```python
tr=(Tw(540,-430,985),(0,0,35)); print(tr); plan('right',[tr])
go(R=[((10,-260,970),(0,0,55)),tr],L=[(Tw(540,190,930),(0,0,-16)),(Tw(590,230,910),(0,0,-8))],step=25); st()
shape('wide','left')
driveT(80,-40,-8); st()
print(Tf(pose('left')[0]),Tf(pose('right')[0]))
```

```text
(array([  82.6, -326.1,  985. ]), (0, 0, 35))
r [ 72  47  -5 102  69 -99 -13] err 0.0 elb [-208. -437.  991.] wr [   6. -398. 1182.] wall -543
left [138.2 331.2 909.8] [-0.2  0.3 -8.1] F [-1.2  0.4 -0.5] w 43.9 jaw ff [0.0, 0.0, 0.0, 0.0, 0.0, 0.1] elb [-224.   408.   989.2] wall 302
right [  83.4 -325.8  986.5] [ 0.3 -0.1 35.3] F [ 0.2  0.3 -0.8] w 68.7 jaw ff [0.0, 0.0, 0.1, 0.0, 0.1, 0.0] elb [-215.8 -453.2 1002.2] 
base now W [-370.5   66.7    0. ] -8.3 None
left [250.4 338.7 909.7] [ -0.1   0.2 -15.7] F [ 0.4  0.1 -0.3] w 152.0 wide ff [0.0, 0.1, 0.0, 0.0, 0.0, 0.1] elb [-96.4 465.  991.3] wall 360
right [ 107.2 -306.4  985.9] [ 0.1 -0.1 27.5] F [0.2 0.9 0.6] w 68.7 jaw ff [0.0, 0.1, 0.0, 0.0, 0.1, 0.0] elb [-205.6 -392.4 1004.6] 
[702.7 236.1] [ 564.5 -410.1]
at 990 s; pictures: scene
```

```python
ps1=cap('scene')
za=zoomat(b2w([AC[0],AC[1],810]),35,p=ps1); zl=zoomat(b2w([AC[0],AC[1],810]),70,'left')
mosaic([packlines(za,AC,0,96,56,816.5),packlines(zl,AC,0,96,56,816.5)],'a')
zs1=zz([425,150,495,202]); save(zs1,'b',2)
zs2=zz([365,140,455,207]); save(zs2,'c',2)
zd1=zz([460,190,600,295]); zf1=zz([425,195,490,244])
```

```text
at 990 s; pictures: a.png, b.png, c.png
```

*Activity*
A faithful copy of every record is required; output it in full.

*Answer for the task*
```python
tr=(Tw(540,-430,985),(0,0,35)); print(tr); plan('right',[tr])
go(R=[((10,-260,970),(0,0,55)),tr],L=[(Tw(540,190,930),(0,0,-16)),(Tw(590,230,910),(0,0,-8))],step=25); st()
shape('wide','left')
driveT(80,-40,-8); st()
print(Tf(pose('left')[0]),Tf(pose('right')[0]))
```

```text
(array([  82.6, -326.1,  985. ]), (0, 0, 35))
r [ 72  47  -5 102  69 -99 -13] err 0.0 elb [-208. -437.  991.] wr [   6. -398. 1182.] wall -543
left [138.2 331.2 909.8] [-0.2  0.3 -8.1] F [-1.2  0.4 -0.5] w 43.9 jaw ff [0.0, 0.0, 0.0, 0.0, 0.0, 0.1] elb [-224.   408.   989.2] wall 302
right [  83.4 -325.8  986.5] [ 0.3 -0.1 35.3] F [ 0.2  0.3 -0.8] w 68.7 jaw ff [0.0, 0.0, 0.1, 0.0, 0.1, 0.0] elb [-215.8 -453.2 1002.2] 
base now W [-370.5   66.7    0. ] -8.3 None
left [250.4 338.7 909.7] [ -0.1   0.2 -15.7] F [ 0.4  0.1 -0.3] w 152.0 wide ff [0.0, 0.1, 0.0, 0.0, 0.0, 0.1] elb [-96.4 465.  991.3] wall 360
right [ 107.2 -306.4  985.9] [ 0.1 -0.1 27.5] F [0.2 0.9 0.6] w 68.7 jaw ff [0.0, 0.1, 0.0, 0.0, 0.1, 0.0] elb [-205.6 -392.4 1004.6] 
[702.7 236.1] [ 564.5 -410.1]
at 990 s; pictures: scene
```

```python
ps1=cap('scene')
za=zoomat(b2w([AC[0],AC[1],810]),35,p=ps1); zl=zoomat(b2w([AC[0],AC[1],810]),70,'left')
mosaic([packlines(za,AC,0,96,56,816.5),packlines(zl,AC,0,96,56,816.5)],'a')
zs1=zz([425,150,495,202]); save(zs1,'b',2)
zs2=zz([365,140,455,207]); save(zs2,'c',2)
zd1=zz([460,190,600,295]); zf1=zz([425,195,490,244])
```

```text
at 990 s; pictures: a.png, b.png, c.png
```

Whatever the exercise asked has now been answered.